The details on the panel are as follows:
Saturday, November 12th. 3:15-4:40
McKenna Hall Auditorium
Session 2: Education in the Mass Age: Why Scale Matters.
–Jeffrey Polet, Hope College
[The progressive movement attempted to reconstitute American education along the lines of a secular religion. Central to this project was a transformation of the schools into homogenized institutions of mass instruction in the new religion.]
–Patrick Deneen, Georgetown University
–Peter Koritansky, The University of Prince Edward Island
[The value of a college education has become too closely tied to its economic benefits. The goal of education toward fostering moral and virtuous members of their communities has been completely displaced by narrow utilitarian ends among students and moral relativism among the teachers.]
–Jason Peters, Augustana College
[The distinction between liberal and mechanical arts descends to us from Aristotle and is preserved in two books bearing the title in The Idea of the University. The distinction, though useful and necessary, is problematic when it becomes a division.
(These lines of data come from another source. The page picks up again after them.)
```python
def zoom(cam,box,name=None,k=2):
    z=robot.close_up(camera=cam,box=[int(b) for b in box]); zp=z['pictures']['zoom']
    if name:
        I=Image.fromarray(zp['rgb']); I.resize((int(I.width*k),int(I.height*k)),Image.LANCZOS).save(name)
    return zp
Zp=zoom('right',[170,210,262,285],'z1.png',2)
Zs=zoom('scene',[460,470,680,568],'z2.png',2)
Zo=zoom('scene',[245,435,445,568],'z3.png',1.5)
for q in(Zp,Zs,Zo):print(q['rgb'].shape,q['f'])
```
Addressing the division is a vital task in the mass age.]
Universal Uniformity
–James Matthew Wilson, Villanova University
[Schools should arrange their curricula to lead to the formation of varied ideas of a good human character more particular than a vague commitment to “critical thinking.” This will involve schools forming diverse characters rather than merely preaching diversity.]
Chair: Philip Bess, University of Notre Dame
FYI: PJD has already promised to supply a bottle of Bourbon for the post-conference gathering.
Wish I could attend…
Nathan,
You got that slightly wrong – you promised to supply a bottle for my enjoyment. Happy to correct these slight mistakes. See you there, PJD
PJD is still broke from feeding handcrafted microbrews to Peters at the FPR Conference. I’ll buy the bourbon and a bottle of aspirin.
Thanks, Prof. Deneen! Thankssssssss.